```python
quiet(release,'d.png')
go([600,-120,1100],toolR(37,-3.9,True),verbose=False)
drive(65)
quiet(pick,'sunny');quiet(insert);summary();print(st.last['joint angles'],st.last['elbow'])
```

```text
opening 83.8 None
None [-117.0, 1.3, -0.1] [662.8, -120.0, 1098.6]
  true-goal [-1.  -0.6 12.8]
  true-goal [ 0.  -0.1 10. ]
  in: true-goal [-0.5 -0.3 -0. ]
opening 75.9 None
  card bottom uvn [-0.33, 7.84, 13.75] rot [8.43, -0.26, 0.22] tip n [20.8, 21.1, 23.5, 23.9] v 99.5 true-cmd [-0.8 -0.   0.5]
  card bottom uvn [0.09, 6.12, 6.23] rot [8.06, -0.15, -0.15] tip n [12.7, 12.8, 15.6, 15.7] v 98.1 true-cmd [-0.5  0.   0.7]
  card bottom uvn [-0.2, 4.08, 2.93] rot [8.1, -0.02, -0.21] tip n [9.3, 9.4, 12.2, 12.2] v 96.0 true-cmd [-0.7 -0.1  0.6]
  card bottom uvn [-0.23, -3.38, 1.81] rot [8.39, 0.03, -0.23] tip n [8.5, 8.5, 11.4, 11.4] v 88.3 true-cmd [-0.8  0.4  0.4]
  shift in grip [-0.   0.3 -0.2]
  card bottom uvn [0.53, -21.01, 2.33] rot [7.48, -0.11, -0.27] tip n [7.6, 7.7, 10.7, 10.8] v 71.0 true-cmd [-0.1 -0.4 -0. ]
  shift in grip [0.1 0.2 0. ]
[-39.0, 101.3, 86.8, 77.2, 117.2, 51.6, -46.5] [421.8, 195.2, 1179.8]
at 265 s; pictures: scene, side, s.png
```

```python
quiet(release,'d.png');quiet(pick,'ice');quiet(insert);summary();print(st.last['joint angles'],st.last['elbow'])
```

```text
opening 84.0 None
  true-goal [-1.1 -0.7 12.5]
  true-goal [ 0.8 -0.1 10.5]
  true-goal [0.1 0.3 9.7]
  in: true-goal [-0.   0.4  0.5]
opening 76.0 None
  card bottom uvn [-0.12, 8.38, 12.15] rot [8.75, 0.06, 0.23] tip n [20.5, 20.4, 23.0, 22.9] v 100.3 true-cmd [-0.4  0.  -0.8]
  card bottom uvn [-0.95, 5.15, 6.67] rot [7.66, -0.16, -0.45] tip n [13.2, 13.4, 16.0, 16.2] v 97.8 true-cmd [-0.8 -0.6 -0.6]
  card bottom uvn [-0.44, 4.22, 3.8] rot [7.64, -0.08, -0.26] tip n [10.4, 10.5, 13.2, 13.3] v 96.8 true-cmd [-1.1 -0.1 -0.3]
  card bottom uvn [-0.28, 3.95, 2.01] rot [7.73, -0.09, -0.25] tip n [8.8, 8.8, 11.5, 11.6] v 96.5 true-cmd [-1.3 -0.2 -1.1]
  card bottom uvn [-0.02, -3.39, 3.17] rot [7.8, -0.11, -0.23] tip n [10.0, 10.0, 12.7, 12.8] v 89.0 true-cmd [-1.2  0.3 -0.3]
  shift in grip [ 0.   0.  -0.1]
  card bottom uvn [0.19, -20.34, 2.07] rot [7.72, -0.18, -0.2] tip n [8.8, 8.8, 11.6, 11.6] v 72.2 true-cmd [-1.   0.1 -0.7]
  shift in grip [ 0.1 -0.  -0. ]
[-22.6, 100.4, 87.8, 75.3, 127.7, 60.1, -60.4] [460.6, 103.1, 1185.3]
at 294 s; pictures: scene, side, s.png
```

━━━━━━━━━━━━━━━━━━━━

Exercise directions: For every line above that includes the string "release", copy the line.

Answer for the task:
quiet(release,'d.png')
quiet(release,'d.png');quiet(pick,'ice');quiet(insert);summary();print(st.last['joint angles'],st.last['elbow'])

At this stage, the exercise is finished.